そうして彼も消極的にではあってもテニスやフットサルの練習に参加する様になった。
およそまともに運動した事のない彼は、何をやってもへまばかりでその都度失笑を誘ったが、その笑いは常に陰湿さを感じさせない暖かい物であり、彼に対する教えかたも親切かつ丁寧であった。
そして、いつの間にか自分がファーストネームで呼びあえる友人を持っている事に気付いた時、高校時代の同級生(友人と呼べる様な存在は居なかった)はこの話を聞いても絶対信じないだろうな、と自嘲的に思った。
どうやら、またサービスエースを決めに行かなければならないらしい。
永田はやれやれとぼやきつつ立ち上がったが、加藤はその口調の底に満更でも無さそうなニュアンスがあるのに気付いて軽く微笑んだ。
彼女は、終日宿主の後を(気付かれない様に)着いて廻った。
宿主にとってはそれなりに収穫があった様だが、特に高度なテクニックを必要とする様な侵入先はなく、彼女にとって参考となるような技術は見られなかったし、アイツに関する情報もほんの噂話程度の記録が転がっていただけで、そちらの収穫もほぼゼロであった。
勿論、彼女はその侵入先の全てに見付からない様に髪の毛を置いて来たので、それが本日の彼女の収穫の全てであった。
チャチャイが今日の収穫を確認していた時、アラートが鳴った。
アラート用のディスプレイを確認すると、罠を張っておいたサイトを踏んだ奴がいた様だ。
ある程度のアクセスが見込めるサイト、この場合はそこそこ名の通った通販企業のカタログサイトに罠を仕掛けて置いたのである。
誰かがこのサイトにアクセスすると、自動的にアクセス者のPCに対してバナーチェックが行われ、セキュリティツールが古かったりそもそも入っていなかったら、別のサイトに飛ばしてマルウェアをダウンロードさせるのである。
これは、クロスサイトスクリプティングと呼ばれる手法である。
アクセスの多いサイトにマルウェアをダウンロードさせる機能を直接書き込むと、大変目立つので直ぐに見つかって対処されてしまう。
だからこうやって別の目立たないサイトに自動的に飛ばして、そちらからダウンロードさせる。
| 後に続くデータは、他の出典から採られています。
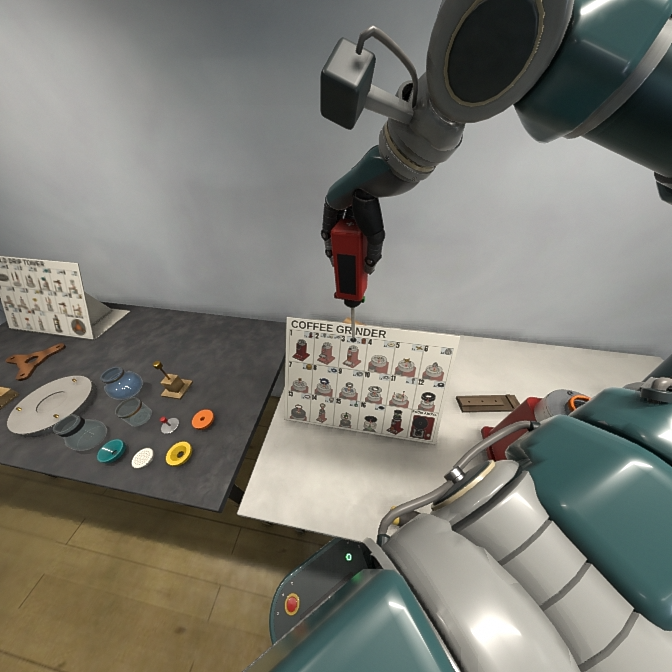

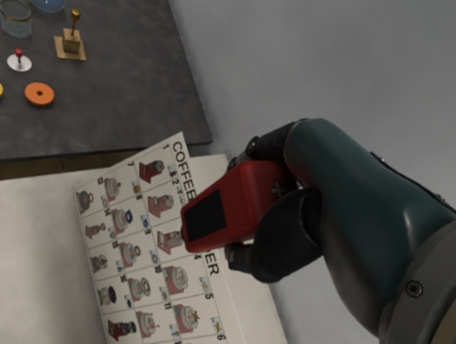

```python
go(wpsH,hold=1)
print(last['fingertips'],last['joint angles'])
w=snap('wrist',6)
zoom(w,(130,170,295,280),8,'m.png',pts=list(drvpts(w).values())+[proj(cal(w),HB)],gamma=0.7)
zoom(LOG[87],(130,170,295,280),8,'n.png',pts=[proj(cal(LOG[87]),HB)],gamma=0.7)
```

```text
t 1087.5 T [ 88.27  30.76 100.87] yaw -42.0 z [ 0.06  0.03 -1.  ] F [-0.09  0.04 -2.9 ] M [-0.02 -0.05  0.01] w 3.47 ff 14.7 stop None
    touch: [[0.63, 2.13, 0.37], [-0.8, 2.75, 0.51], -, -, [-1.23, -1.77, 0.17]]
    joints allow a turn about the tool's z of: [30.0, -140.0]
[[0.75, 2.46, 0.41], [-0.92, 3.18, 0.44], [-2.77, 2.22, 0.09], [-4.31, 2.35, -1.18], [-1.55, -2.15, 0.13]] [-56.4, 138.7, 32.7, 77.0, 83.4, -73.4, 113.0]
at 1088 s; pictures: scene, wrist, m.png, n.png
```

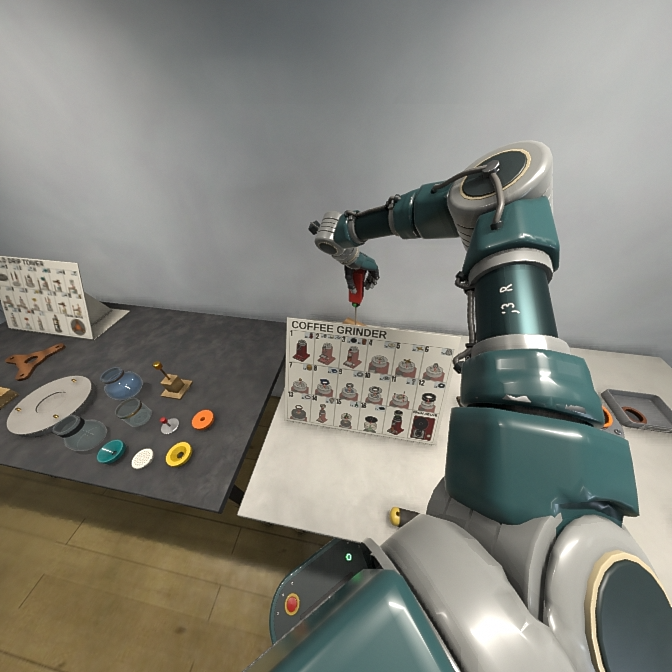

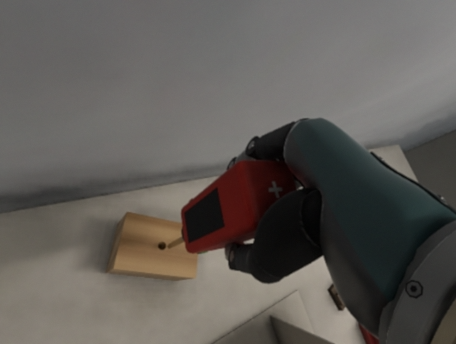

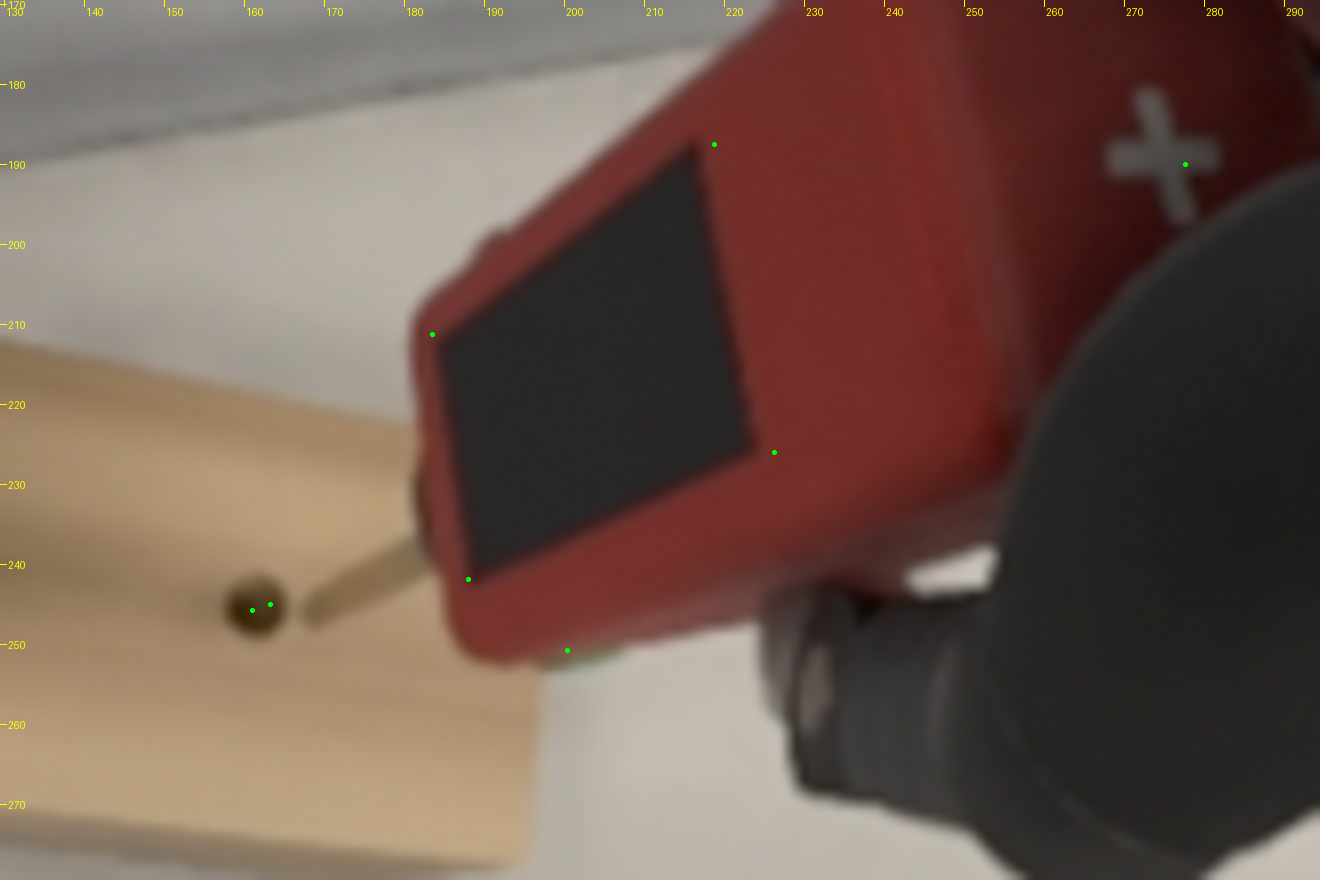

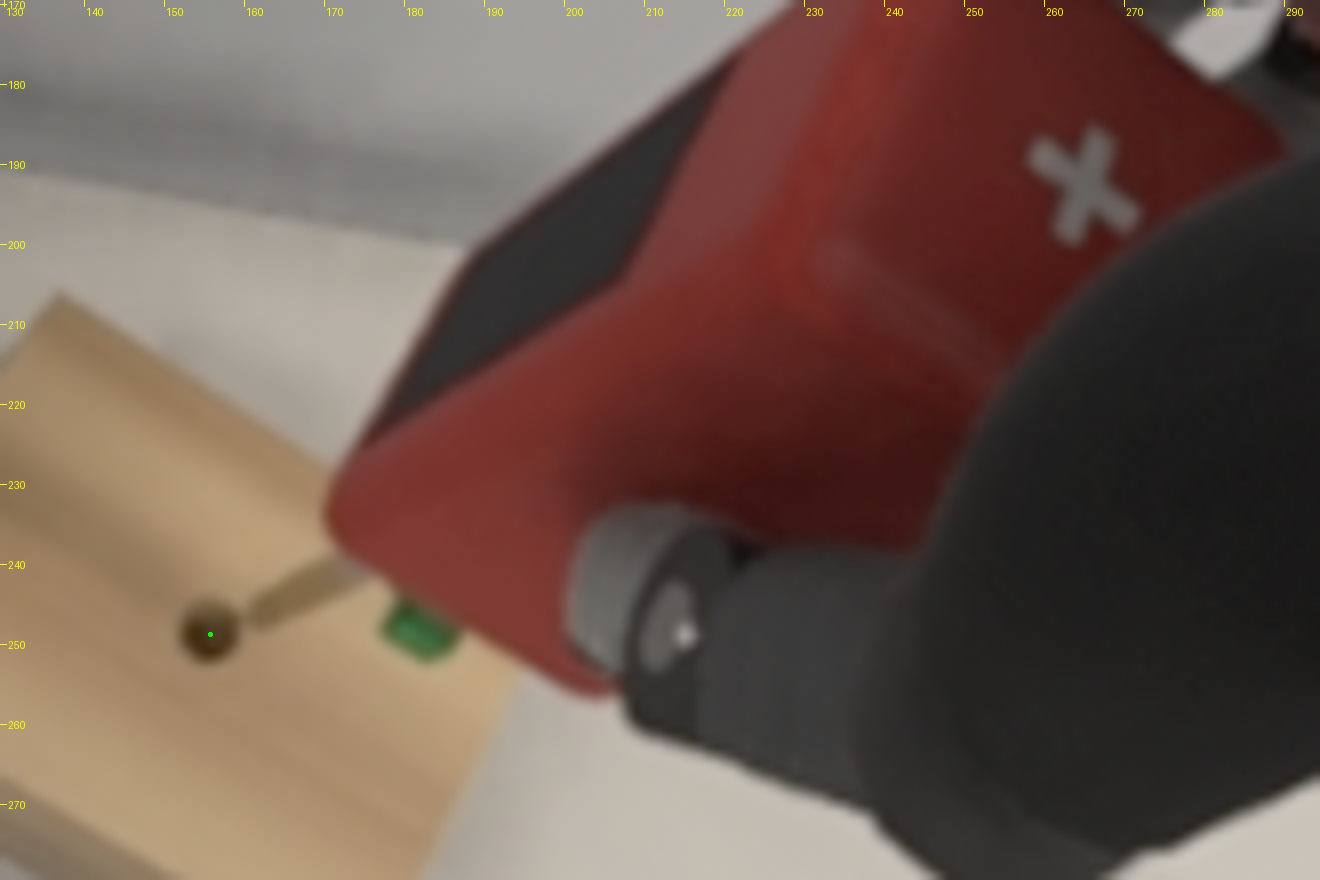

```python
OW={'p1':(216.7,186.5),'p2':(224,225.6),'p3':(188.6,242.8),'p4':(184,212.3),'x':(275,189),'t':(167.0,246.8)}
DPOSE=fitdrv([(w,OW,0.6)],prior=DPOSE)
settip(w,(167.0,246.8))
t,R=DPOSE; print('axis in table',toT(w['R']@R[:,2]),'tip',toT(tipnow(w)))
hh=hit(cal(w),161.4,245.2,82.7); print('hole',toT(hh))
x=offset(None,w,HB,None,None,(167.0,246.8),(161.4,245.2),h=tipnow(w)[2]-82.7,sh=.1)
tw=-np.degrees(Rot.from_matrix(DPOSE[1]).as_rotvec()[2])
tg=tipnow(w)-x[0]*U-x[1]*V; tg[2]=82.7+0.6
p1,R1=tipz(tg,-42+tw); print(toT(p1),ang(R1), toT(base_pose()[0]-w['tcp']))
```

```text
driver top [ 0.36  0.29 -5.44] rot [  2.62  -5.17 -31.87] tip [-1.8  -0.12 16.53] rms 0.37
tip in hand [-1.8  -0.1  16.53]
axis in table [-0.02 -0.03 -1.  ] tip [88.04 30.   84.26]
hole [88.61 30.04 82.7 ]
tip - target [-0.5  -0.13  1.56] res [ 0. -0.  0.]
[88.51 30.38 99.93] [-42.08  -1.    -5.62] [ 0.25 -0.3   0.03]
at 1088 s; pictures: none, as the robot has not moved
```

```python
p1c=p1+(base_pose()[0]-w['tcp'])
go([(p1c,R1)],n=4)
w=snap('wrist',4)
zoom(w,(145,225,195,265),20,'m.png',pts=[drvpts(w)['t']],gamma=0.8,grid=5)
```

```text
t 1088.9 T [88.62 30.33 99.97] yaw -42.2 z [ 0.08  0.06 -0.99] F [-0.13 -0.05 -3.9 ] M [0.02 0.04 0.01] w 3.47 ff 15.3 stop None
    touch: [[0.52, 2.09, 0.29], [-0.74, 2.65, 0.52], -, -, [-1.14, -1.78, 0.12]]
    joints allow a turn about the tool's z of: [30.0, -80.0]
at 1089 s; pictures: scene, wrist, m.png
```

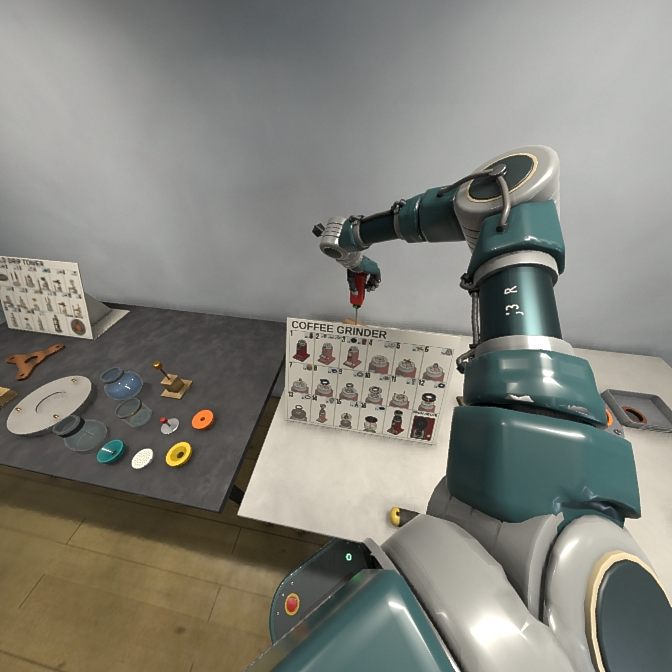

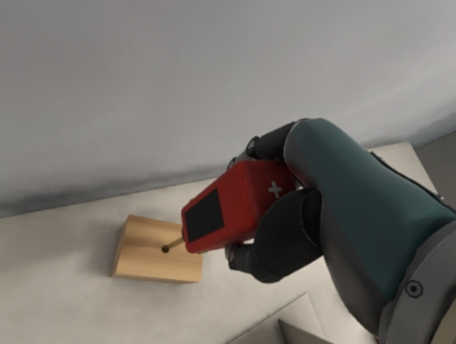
更に、アクセス者をダウンロードサイトに飛ばすかどうかは事前にセキュリティツールのバナーチェックを行って判断し、攻撃を検出しそうな相手には誘導を行わない事で攻撃の発見を遅らせ、対処されるまでに多くのPCにマルウェアを送り込む事を可能としている、
このマルウェアはそのPCの持ち主に関する情報を収集して情報集積用のサーバに送信しつつ、彼の指示を待つ。
そして、いつか彼から指示を受けると、彼の手先となって攻撃に参加するのだ。
彼女は、秘密の拠点から攻撃用のツールが新しい犠牲者の所へ送り出されるのを見ていた。
この宿主はこういう拠点を随所に用意して、様々なツールを自動的に送り込み、日々その支配領域を拡大している。
勿論それらのツールは既に彼女が全て把握しており、その全てに髪の毛を挟み込んである。
これにより、宿主の支配領域は全て彼女の潜在的支配領域となっており、時が来ればそれらは全て彼女の一部となるのだ。